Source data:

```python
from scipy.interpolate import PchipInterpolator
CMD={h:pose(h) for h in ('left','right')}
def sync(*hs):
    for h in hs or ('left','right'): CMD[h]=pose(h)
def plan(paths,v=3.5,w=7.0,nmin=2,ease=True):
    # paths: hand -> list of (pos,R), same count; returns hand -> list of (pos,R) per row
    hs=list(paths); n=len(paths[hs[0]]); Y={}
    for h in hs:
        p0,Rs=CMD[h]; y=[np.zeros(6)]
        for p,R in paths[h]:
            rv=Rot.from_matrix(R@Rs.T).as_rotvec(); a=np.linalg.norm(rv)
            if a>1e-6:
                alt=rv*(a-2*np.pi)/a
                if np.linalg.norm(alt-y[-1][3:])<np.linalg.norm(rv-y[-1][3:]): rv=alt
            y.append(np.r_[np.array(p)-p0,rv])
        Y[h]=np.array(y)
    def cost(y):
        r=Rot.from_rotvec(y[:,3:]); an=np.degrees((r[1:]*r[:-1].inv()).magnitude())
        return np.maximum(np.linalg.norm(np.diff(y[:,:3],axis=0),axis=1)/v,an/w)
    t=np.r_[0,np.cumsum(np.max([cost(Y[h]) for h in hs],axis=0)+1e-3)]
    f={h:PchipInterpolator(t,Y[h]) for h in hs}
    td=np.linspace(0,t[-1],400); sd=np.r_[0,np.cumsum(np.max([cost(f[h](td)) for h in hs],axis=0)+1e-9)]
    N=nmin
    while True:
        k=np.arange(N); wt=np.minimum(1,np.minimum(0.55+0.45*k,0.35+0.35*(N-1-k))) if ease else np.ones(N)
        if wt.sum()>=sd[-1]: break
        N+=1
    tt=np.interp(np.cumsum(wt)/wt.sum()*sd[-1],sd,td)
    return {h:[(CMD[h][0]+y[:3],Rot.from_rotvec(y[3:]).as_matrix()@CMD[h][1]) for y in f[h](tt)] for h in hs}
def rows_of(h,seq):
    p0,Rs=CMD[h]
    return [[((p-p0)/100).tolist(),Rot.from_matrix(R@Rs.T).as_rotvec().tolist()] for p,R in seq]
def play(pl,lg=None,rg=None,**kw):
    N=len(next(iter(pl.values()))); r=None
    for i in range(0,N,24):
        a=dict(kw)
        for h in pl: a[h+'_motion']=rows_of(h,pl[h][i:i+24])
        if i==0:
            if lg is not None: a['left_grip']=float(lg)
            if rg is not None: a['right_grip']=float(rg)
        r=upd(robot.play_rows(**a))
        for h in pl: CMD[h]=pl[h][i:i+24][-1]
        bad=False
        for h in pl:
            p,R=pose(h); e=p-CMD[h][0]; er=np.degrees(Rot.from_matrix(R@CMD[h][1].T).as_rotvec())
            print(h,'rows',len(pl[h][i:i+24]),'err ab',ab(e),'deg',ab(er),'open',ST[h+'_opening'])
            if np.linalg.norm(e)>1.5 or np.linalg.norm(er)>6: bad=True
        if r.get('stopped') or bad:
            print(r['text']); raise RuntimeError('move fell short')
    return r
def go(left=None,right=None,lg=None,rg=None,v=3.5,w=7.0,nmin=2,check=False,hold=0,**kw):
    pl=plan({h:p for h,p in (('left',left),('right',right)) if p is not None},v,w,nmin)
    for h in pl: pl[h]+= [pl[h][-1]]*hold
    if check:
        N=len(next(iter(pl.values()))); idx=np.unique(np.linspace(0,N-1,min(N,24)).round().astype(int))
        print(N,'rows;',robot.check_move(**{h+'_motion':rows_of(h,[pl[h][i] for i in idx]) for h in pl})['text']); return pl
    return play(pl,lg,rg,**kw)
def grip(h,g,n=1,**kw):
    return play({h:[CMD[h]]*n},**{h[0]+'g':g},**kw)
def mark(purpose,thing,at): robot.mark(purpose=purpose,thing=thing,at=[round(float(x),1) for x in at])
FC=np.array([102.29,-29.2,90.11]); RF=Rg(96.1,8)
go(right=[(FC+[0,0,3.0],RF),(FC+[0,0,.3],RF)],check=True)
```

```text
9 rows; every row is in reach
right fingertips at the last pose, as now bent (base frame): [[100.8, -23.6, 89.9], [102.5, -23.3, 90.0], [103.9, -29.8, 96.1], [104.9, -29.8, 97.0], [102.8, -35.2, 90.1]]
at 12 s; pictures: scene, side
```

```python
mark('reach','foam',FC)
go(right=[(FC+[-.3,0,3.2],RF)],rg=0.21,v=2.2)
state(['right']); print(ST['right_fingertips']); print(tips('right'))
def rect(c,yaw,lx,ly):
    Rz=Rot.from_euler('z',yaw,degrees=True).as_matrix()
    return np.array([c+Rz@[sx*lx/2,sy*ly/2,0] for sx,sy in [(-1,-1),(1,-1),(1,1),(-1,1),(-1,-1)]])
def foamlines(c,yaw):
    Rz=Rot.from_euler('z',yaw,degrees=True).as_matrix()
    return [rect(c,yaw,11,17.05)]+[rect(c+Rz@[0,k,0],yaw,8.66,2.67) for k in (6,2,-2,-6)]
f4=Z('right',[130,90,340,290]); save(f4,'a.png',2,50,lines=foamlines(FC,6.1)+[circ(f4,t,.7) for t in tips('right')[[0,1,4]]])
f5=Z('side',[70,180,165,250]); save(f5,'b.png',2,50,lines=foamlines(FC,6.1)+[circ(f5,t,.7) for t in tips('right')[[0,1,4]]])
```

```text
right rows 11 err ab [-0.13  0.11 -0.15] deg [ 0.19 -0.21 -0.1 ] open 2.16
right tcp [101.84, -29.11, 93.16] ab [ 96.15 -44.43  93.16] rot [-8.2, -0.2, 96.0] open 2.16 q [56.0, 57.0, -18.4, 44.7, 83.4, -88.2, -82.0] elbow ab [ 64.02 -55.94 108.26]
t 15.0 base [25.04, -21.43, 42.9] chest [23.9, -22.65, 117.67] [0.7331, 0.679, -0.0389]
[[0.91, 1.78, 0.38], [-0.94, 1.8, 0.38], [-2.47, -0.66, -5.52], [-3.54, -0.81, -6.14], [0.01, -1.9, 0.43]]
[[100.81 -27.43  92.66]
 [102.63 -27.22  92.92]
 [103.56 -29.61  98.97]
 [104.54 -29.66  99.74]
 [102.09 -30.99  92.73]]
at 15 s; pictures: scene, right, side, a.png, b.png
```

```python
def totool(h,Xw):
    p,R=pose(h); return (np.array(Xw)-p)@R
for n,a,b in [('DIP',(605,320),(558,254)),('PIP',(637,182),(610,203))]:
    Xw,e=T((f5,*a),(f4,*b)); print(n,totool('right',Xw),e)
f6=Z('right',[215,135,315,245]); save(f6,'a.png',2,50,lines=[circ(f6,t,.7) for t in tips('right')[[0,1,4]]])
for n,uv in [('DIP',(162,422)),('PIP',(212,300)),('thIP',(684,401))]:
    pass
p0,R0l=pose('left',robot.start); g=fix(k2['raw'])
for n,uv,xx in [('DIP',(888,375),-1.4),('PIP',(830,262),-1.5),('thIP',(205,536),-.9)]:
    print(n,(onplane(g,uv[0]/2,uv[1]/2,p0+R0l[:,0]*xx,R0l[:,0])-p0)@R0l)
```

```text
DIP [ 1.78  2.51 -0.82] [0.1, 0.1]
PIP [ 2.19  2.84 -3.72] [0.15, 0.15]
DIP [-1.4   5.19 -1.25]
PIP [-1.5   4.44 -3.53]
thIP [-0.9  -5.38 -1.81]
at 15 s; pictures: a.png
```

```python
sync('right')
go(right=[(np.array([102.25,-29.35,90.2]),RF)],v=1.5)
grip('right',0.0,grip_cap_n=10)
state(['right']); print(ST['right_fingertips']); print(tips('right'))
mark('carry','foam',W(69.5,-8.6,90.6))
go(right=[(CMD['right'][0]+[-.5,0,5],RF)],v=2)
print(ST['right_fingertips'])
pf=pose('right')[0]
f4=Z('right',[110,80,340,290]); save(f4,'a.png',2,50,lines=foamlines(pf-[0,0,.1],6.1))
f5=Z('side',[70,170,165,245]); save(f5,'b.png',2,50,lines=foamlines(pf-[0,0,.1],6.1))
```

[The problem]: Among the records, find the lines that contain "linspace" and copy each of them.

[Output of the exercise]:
    td=np.linspace(0,t[-1],400); sd=np.r_[0,np.cumsum(np.max([cost(f[h](td)) for h in hs],axis=0)+1e-9)]
        N=len(next(iter(pl.values()))); idx=np.unique(np.linspace(0,N-1,min(N,24)).round().astype(int))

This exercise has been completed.